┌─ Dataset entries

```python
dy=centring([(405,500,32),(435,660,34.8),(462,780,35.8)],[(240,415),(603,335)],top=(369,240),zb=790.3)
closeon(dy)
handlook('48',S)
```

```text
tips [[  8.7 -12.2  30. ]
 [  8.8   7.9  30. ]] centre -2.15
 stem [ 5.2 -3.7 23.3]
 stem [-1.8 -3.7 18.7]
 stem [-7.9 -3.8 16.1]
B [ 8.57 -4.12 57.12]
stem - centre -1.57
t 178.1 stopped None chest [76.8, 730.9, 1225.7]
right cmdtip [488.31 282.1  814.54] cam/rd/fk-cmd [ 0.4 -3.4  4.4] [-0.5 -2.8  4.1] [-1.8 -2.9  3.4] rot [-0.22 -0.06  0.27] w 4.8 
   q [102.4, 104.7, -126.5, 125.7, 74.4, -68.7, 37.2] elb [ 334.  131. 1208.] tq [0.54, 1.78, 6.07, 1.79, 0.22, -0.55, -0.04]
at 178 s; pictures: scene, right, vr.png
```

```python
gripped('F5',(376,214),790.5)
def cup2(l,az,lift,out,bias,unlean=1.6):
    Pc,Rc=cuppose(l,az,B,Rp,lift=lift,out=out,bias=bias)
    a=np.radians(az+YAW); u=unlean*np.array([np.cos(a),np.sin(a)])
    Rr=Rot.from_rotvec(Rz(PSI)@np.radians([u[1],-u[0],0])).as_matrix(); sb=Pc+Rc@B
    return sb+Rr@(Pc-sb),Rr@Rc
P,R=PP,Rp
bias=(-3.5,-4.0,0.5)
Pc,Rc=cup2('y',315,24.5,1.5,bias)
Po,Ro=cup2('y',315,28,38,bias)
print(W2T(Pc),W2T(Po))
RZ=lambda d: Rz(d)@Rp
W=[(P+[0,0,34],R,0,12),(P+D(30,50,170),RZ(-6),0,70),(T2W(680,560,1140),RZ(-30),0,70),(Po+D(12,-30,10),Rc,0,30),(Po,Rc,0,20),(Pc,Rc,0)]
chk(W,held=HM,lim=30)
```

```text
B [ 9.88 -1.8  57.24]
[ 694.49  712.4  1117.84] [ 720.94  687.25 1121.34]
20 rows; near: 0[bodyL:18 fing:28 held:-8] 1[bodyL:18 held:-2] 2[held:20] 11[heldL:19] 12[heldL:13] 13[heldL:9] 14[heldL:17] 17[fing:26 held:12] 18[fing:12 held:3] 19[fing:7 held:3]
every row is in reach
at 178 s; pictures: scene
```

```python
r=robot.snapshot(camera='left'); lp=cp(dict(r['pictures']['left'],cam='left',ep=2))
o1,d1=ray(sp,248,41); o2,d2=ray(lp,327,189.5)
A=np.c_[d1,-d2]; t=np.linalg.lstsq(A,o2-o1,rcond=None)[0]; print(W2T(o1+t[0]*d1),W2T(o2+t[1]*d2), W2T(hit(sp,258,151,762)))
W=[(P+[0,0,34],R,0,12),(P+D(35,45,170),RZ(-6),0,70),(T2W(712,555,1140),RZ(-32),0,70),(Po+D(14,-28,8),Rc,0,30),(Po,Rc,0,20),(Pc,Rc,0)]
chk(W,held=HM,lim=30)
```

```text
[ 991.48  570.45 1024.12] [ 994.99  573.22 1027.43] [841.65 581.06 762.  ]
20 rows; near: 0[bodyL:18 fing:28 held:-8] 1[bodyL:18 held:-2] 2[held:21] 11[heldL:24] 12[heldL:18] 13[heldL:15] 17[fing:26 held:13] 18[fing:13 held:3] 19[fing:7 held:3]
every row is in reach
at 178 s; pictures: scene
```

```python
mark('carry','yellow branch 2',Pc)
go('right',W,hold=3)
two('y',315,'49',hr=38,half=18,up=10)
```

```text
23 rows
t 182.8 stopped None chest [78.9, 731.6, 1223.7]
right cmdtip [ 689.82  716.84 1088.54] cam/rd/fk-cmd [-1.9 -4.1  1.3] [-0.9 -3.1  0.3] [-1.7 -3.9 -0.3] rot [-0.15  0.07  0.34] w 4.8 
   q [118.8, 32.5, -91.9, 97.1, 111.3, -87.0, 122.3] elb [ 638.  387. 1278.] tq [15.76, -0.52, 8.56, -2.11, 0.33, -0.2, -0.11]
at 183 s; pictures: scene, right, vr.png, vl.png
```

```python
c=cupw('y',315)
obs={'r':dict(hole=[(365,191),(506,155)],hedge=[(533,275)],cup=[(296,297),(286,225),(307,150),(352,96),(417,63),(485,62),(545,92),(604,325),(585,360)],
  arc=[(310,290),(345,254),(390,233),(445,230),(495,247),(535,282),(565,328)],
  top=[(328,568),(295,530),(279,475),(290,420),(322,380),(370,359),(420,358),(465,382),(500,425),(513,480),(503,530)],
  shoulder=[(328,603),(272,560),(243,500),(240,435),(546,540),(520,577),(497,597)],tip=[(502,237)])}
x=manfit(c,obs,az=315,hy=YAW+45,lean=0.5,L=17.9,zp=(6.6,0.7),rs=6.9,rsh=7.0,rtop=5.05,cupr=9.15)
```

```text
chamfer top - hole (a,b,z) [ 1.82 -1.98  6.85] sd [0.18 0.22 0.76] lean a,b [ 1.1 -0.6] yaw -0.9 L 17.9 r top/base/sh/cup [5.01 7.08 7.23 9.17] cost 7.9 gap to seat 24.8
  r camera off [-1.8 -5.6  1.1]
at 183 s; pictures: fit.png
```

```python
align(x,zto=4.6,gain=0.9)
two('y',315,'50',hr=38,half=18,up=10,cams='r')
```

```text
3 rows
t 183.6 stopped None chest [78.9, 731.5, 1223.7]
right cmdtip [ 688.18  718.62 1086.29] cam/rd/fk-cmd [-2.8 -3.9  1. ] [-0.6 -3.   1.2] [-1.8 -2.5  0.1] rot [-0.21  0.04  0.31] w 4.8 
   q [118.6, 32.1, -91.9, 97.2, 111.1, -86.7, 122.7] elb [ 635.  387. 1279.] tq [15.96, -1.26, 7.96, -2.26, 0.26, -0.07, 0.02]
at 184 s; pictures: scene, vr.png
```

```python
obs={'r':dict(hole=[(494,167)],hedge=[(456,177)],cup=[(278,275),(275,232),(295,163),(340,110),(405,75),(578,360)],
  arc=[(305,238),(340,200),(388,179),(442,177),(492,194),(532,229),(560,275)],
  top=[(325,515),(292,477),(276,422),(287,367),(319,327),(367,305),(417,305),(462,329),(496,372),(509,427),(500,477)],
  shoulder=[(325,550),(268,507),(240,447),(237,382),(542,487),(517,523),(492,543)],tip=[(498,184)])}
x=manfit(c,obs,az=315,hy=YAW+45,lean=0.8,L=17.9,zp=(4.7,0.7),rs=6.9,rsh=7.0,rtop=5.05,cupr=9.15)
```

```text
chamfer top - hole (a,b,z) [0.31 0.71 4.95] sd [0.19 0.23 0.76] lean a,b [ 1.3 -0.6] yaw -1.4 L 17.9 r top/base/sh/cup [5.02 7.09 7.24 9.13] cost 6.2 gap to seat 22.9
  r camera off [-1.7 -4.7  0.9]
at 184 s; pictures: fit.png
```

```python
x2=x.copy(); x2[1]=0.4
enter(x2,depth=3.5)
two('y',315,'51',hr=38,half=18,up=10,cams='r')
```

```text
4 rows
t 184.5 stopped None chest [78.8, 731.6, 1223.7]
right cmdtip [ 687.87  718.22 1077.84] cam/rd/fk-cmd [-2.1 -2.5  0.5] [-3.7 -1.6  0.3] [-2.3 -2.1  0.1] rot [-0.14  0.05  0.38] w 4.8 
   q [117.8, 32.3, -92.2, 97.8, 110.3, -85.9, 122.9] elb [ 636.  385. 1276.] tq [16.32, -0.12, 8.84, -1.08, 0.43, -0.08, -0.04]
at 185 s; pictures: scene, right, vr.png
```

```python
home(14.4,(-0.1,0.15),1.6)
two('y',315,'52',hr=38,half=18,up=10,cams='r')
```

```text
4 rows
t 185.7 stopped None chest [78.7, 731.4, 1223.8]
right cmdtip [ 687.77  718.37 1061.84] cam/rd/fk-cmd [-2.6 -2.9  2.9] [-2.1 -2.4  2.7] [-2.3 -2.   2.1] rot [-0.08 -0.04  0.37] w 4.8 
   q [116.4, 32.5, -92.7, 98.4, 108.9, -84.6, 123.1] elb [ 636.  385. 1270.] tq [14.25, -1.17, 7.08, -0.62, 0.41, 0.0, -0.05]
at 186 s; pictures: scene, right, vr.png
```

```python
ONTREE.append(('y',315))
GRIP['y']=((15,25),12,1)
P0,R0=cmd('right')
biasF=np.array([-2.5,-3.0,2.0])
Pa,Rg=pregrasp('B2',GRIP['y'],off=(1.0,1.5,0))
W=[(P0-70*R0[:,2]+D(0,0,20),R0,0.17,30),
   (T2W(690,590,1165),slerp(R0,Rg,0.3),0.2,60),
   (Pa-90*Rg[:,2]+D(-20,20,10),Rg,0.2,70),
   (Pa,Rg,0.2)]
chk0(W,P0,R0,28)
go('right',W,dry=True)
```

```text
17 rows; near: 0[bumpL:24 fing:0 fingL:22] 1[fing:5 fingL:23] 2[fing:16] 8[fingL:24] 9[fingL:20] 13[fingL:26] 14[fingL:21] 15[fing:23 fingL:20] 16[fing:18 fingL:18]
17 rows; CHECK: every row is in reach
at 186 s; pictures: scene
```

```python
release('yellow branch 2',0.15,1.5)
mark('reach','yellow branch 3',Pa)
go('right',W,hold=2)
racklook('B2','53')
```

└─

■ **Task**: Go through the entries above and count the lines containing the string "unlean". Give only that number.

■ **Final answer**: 2